Tony's movie ends abruptly with the his fictional, female stand-in meeting her pursuer and stabbing him in the stomach with a butter knife. This appears to be a metaphor for the director overcoming his inner feelings of vulnerability and triumphing over them using whatever tools are at his disposal. The actual ending of Bergman Island is, unfortunately, no less trite, with Hansen-Løve's fictional stand-in, Chris, reuniting with her young daughter. Whatever the director ultimately meant by the ending, it seems to suggest the inescapability of biological human nature, even in the elevated realm of art-making; that for men, the path to achievement lays in transcendent violence, while for women, the path lays in nurturing reproduction, expressed literally through the director's reunion with her daughter, and metaphorically through the director's "giving birth" to younger versions of herself in her fictional characters, each a new vessel for reexamining and sublimating her life's experiences.

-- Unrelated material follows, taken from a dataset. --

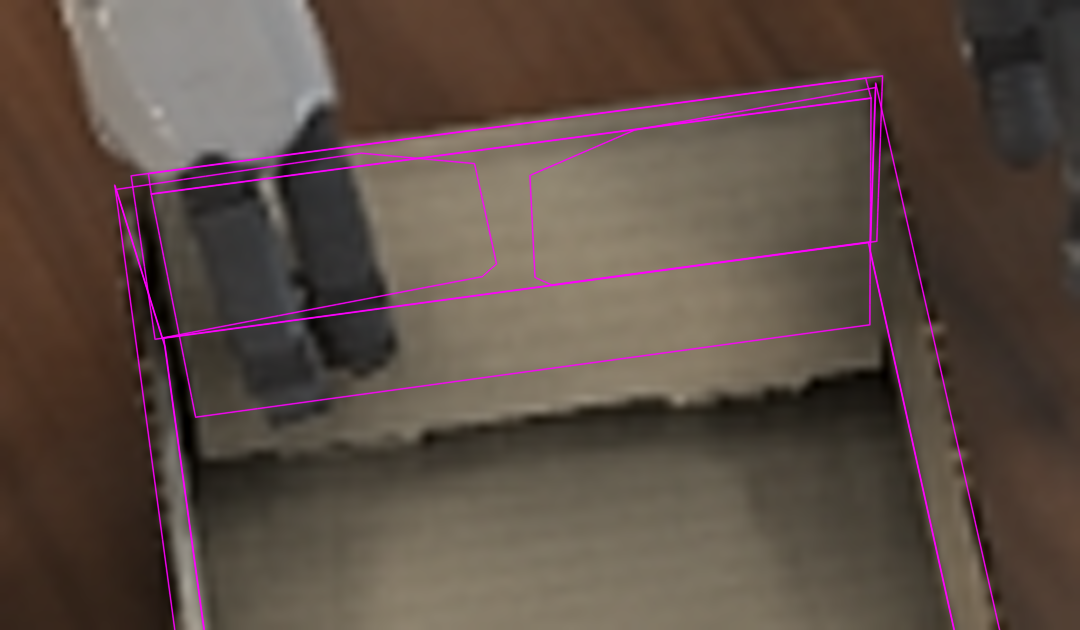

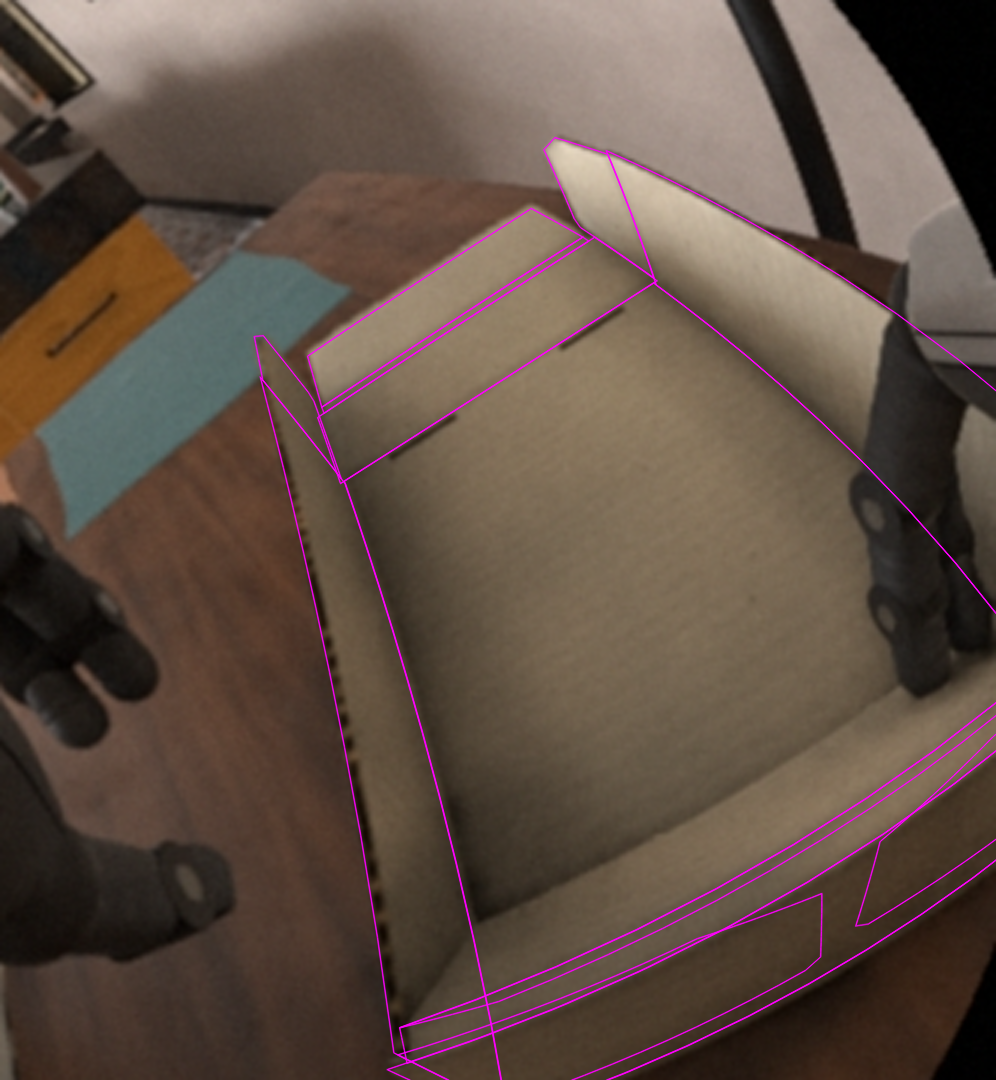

Is a woman capable of creating something completely fantasised and alienated from herself, as many men are? Or is she perhaps destined for another, equally great task instead, being, as she is, the embodiment of the life principle? These are the questions that are always on my mind, and I suppose at some point you stop beating yourself up for not having the imaginative, projectile type of thought that men have, and start to figure out the things you're actually good at, the things that make you uniquely you. I am instinctively resistant towards anything that offers up motherhood and child-rearing as solace, so I can't accept the ending of Bergman Island (though of course it's not mine to "accept"), but I admire Hansen-Løve for creating such an honest and, not to mention, beautifully shot movie about the nature of feminine artistry, the relationships between artists of the two sexes, and how both can complement each other.